Aynı coğrafi bölge içerisinde yaşayan kentli, insanların eşit hak ve özgürlükler içinde sürdürdükleri ortak yaşamıdır.

İzmirlileşmek: Ortak değerleri güçlendirerek, farklılıklara hoşgörü göstermedir.

Şüphesiz, insan doğa ile göbek bağı olmadan yaşam sürdüremez. İnsan ve doğanın genetik bağları korunur ise; doğa yaşar, insan yaşar, İzmir yaşar, dünya varlığını korur.

İnsanların söylem olarak ‘İzmirliyiz’ demesi bir anlam ifade etmez. İnsanca yaşanılacak İzmir için; hava, su, kuş, hayvan, ağaç, bitki, şehir planı, yenilenebilir enerji, geri dönüşüm, şehir mimarisi, sosyal yaşam alanları… Gerek.

Nasıl ki insanlar dil, ulus, kültür, inanç farklılıkları içinde insani değerler üzerinden birlikte yaşam sürdürüyor. Şüphesiz doğa da; toprak, su, hava, hayvanlar, ağaçlar, bitkiler… Kendi doğallıkları içinde birlikte yaşam sürdürüyorlar.
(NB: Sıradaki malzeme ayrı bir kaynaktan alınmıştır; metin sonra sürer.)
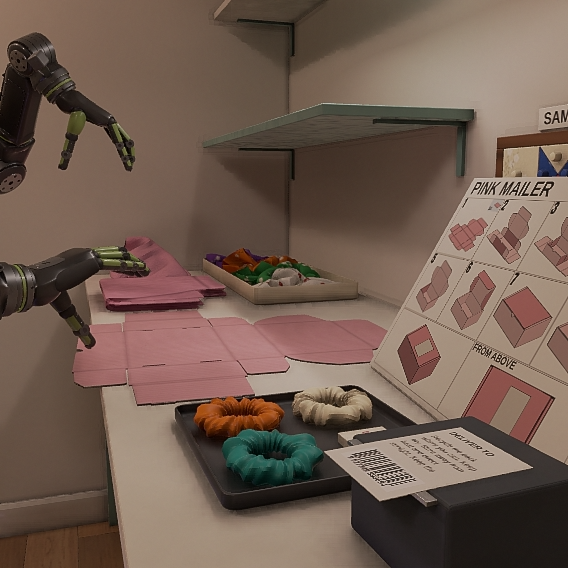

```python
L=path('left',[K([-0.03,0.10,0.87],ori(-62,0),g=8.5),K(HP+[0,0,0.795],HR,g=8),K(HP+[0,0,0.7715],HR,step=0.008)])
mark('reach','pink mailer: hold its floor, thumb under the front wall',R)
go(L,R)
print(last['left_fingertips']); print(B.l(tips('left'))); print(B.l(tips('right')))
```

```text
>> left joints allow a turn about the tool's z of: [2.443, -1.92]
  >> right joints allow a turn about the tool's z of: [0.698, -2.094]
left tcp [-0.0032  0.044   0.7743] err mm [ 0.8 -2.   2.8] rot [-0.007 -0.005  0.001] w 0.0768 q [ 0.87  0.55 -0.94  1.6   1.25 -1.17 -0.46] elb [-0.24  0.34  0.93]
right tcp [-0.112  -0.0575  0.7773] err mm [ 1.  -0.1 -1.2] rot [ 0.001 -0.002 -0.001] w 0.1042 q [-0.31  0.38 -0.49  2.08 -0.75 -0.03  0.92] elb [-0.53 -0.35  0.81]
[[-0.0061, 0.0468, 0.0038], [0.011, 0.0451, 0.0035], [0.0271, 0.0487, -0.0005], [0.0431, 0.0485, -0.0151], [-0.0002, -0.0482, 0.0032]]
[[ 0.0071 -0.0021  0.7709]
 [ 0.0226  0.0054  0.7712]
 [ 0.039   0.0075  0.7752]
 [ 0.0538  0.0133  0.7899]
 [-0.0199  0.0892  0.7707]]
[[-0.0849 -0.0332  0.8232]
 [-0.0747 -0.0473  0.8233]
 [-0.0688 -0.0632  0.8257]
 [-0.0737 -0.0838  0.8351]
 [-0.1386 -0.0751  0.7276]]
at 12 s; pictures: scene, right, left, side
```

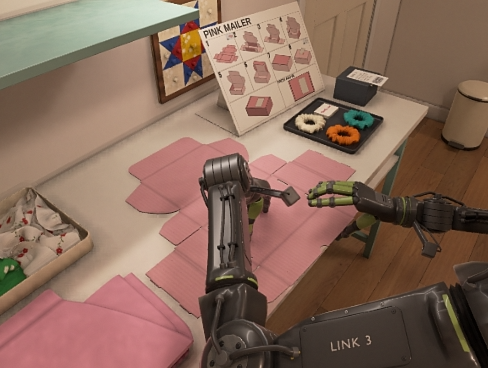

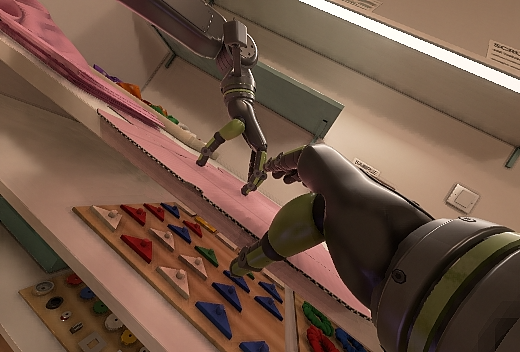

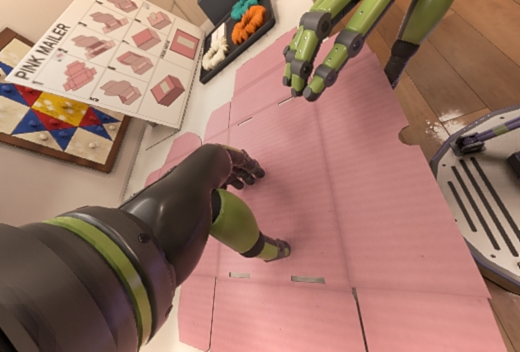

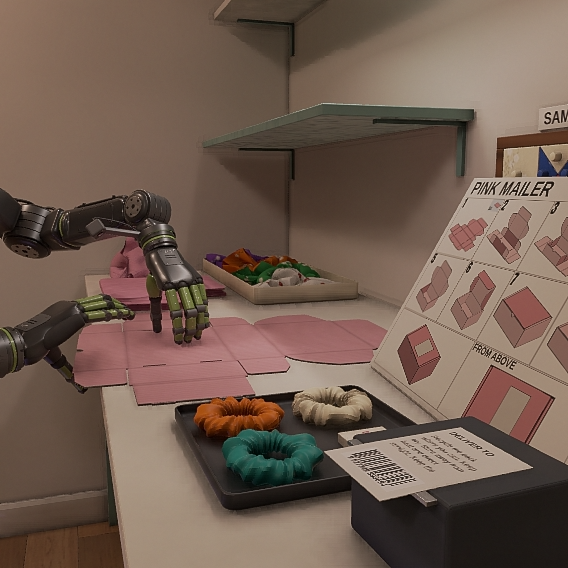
İnsan, doğa ile doğal dengeleri koruyamadığında kendisini imha eder. İnsan, doğanın doğallığını bozduğunda ortaya çıkan olaylara ‘felaket’ diyoruz. Peki, insanın doğayı yok etmesi felaket değil mi?

NE YAPMALI?

Kentler doğası, doğallığı ile güzeldir. İzmir’i güzel eden deniz, ormanlar, akarsular, toprak, bitkiler, kuşlardır. İnsanlar bu doğal zenginlikler ile birlikte kendi doğallıkları içinde yaşarsa İzmir yaşar.

İzmirleşme nasıl olur?

-Yaşanılabilir kente sahip olmak İzmirlileşmedir.

-Doğa ile bütünleşen kent tasarımlarının hayata geçirilmesi İzmirlileşmedir.

-Bitki örtüsünü, ağaç türlerini, hayvanları, kuşları, böcekleri yaşatma, akarsuların doğal akışını, göllerin durgunluğunu korumak İzmirlileşmedir.

-Hayvana, suya, bitkiye, ağaca, toprağa saygı göstermek İzmirlileşmedir.

-Tüm kent yaşayanlarının yerel yönetimlerde temsil hakkı olması İzmirlileşmedir.

-Kadın meclisi, çocuk meclisi, semt mahalle örgütlülüğü, gençlerin yönetimlerde söz hakkı ve yaptırım güçlerinin olması İzmirlileşmedir.

İzmirleşme nasıl olmaz?

-İnsanların yaşam alanları varoş, gecekondu olarak ayrışıyorsa İzmirlileşme olmaz.

-Seçim sürecinde sokak sokak, mahalle mahalle çalışma yürüten seçmenlerin seçimi kazanma sonrası belediye binalarına giremediklerinde, yetkililer ile görüşemediklerinde, yoksul mahallelerine eşit hizmet alamadıklarında İzmirlileşme olmaz.

-Kürt, Göçmen, Roman, Dağlılar… Mahalleleri oluşumu, bölge, ulus, milliyetler olarak yerleşim alanlarını gettolaştıran yerleşim planları ile İzmirlileşme olmaz.

-Baraka evlerden oluşan mahallelerde sefalet çeken, yalı, şato, villalardan oluşan semtlerde saltanat sürdüren sosyal ayrımcılık ile İzmirlileşme olmaz.

-İzmir’e göç ederek gelen 5’inci kuşak ‘İzmirliyim’ deme yerine hala ‘Malatyalıyım, Karslıyım, Konyalıyım…’ diyor ise İzmirlileşme olmaz.

-Kaldırımlar esnaf işgalinde, yayalar araç yolunda yürürken, araçlarını yaya yolarına, engelli yollarına park eden sürücüler oldukça İzmirlileşme olmaz.

-Sürücüyken yayalara, yayayken sürücülere küfür eden anlayış ile İzmirlileşme olmaz.

-Partiler arası düşmanlığı karanlığa çekerek, taraftarların ayrışıp çatışması gölgesinde yerel yönetimlerde rüşvet çarkları, ihale çeteleri oluşumları ile rant yaratan yerel yönetimler işleyişi sürdükçe İzmirlileşme olmaz.

-Aday olduğu siyasi partiye milyonlarca dolar verip, başkanlık sürecinde verdiği parayı üçe beşe katlamak için çalışan Belediye Başkanları, Meclis Üyeleri ile İzmirlileşme olmaz.

SONUÇ OLARAK

İzmirlileşme: İnsanlar yaşam sürme bilgisini, dünyayı doğal dengeler içinde korumayı hayata geçirme bilinci ile mümkündür.